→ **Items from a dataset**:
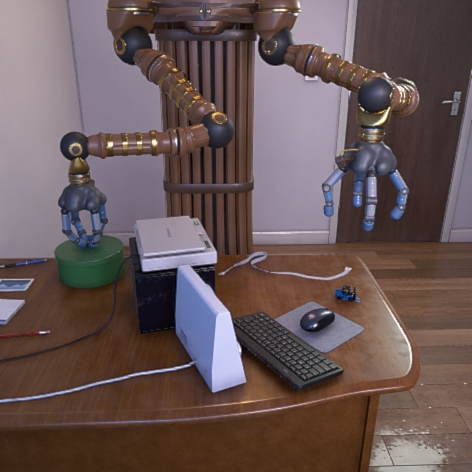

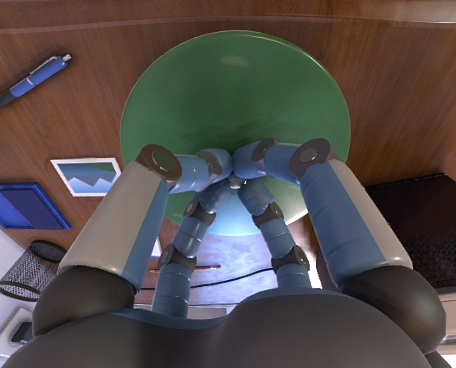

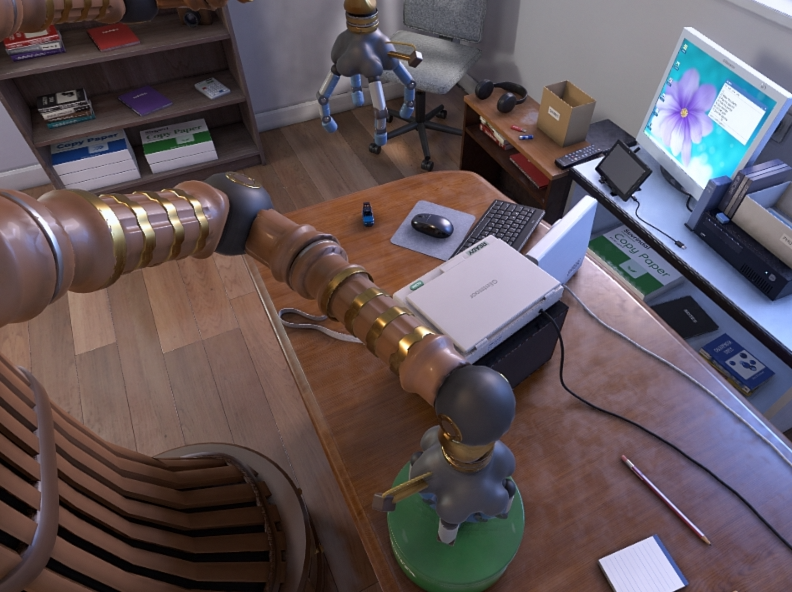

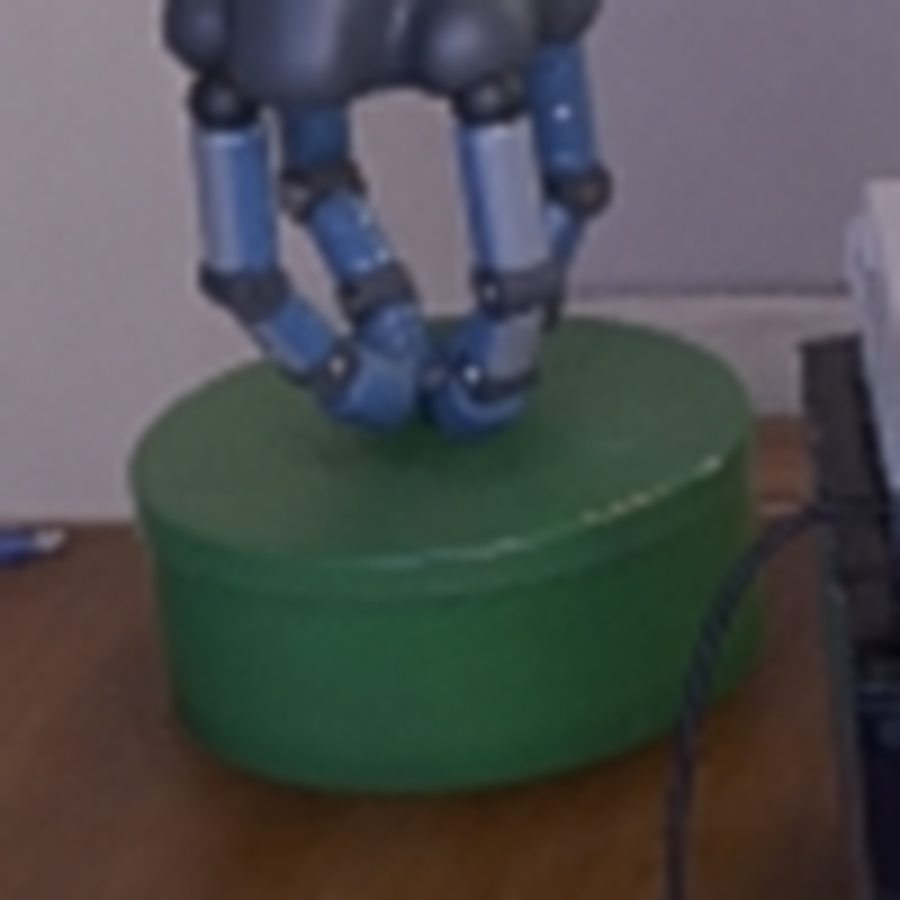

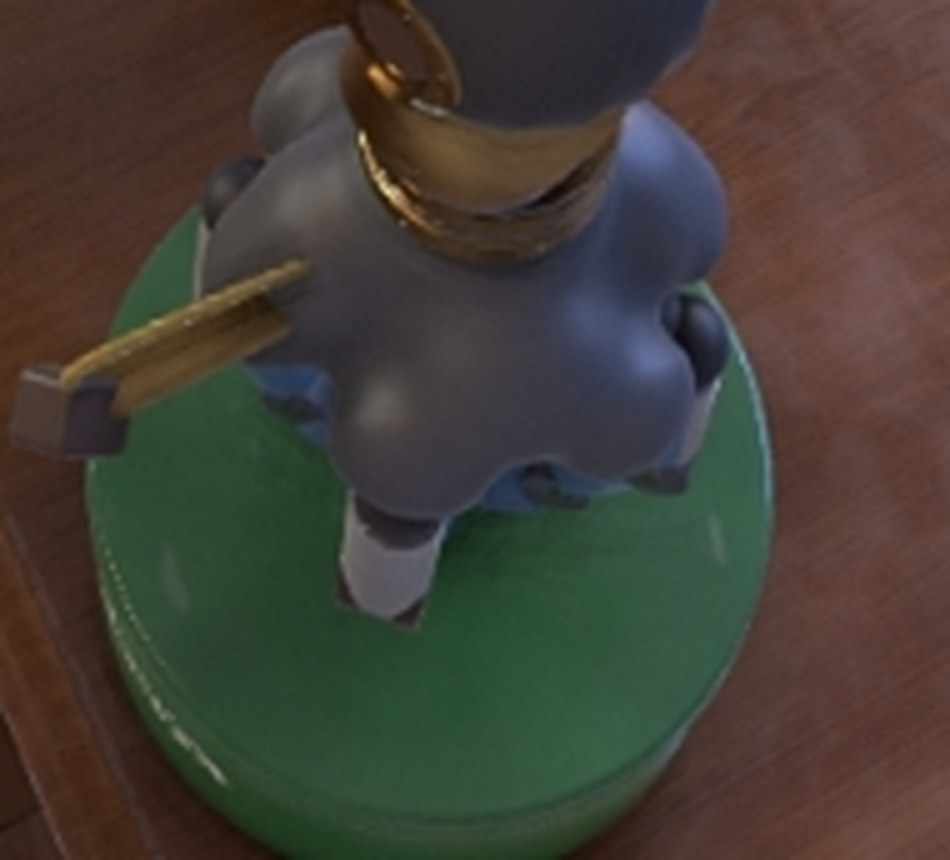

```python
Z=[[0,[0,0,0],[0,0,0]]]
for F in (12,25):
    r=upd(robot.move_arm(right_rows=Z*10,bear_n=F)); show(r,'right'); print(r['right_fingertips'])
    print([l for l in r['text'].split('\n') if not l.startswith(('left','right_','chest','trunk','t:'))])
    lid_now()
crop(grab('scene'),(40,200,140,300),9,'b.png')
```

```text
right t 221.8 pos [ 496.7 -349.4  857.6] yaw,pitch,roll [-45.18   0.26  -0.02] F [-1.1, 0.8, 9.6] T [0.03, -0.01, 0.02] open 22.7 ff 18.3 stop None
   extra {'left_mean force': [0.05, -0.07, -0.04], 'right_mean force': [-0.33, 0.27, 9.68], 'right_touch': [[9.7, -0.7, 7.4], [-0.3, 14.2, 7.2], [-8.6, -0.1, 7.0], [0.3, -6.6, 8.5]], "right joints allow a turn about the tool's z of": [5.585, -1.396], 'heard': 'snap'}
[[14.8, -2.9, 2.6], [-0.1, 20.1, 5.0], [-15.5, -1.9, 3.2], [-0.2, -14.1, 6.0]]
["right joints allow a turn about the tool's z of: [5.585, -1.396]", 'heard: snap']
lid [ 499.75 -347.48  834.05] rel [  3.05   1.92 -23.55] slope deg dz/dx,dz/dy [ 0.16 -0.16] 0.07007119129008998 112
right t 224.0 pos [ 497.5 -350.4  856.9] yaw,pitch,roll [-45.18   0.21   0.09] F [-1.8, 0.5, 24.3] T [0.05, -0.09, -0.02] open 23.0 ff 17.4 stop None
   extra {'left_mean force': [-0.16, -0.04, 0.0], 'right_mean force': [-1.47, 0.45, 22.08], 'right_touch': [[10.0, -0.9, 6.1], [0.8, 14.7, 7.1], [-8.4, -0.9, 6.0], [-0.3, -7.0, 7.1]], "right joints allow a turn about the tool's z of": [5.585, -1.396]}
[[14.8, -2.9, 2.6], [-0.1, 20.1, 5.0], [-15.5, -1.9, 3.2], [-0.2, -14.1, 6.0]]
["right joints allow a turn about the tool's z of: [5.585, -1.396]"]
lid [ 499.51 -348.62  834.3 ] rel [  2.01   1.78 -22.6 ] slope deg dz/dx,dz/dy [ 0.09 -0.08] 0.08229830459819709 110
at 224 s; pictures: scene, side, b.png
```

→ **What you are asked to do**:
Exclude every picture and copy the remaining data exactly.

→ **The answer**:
```python
Z=[[0,[0,0,0],[0,0,0]]]
for F in (12,25):
    r=upd(robot.move_arm(right_rows=Z*10,bear_n=F)); show(r,'right'); print(r['right_fingertips'])
    print([l for l in r['text'].split('\n') if not l.startswith(('left','right_','chest','trunk','t:'))])
    lid_now()
crop(grab('scene'),(40,200,140,300),9,'b.png')
```

```text
right t 221.8 pos [ 496.7 -349.4  857.6] yaw,pitch,roll [-45.18   0.26  -0.02] F [-1.1, 0.8, 9.6] T [0.03, -0.01, 0.02] open 22.7 ff 18.3 stop None
   extra {'left_mean force': [0.05, -0.07, -0.04], 'right_mean force': [-0.33, 0.27, 9.68], 'right_touch': [[9.7, -0.7, 7.4], [-0.3, 14.2, 7.2], [-8.6, -0.1, 7.0], [0.3, -6.6, 8.5]], "right joints allow a turn about the tool's z of": [5.585, -1.396], 'heard': 'snap'}
[[14.8, -2.9, 2.6], [-0.1, 20.1, 5.0], [-15.5, -1.9, 3.2], [-0.2, -14.1, 6.0]]
["right joints allow a turn about the tool's z of: [5.585, -1.396]", 'heard: snap']
lid [ 499.75 -347.48  834.05] rel [  3.05   1.92 -23.55] slope deg dz/dx,dz/dy [ 0.16 -0.16] 0.07007119129008998 112
right t 224.0 pos [ 497.5 -350.4  856.9] yaw,pitch,roll [-45.18   0.21   0.09] F [-1.8, 0.5, 24.3] T [0.05, -0.09, -0.02] open 23.0 ff 17.4 stop None
   extra {'left_mean force': [-0.16, -0.04, 0.0], 'right_mean force': [-1.47, 0.45, 22.08], 'right_touch': [[10.0, -0.9, 6.1], [0.8, 14.7, 7.1], [-8.4, -0.9, 6.0], [-0.3, -7.0, 7.1]], "right joints allow a turn about the tool's z of": [5.585, -1.396]}
[[14.8, -2.9, 2.6], [-0.1, 20.1, 5.0], [-15.5, -1.9, 3.2], [-0.2, -14.1, 6.0]]
["right joints allow a turn about the tool's z of: [5.585, -1.396]"]
lid [ 499.51 -348.62  834.3 ] rel [  2.01   1.78 -22.6 ] slope deg dz/dx,dz/dy [ 0.09 -0.08] 0.08229830459819709 110
at 224 s; pictures: scene, side, b.png
```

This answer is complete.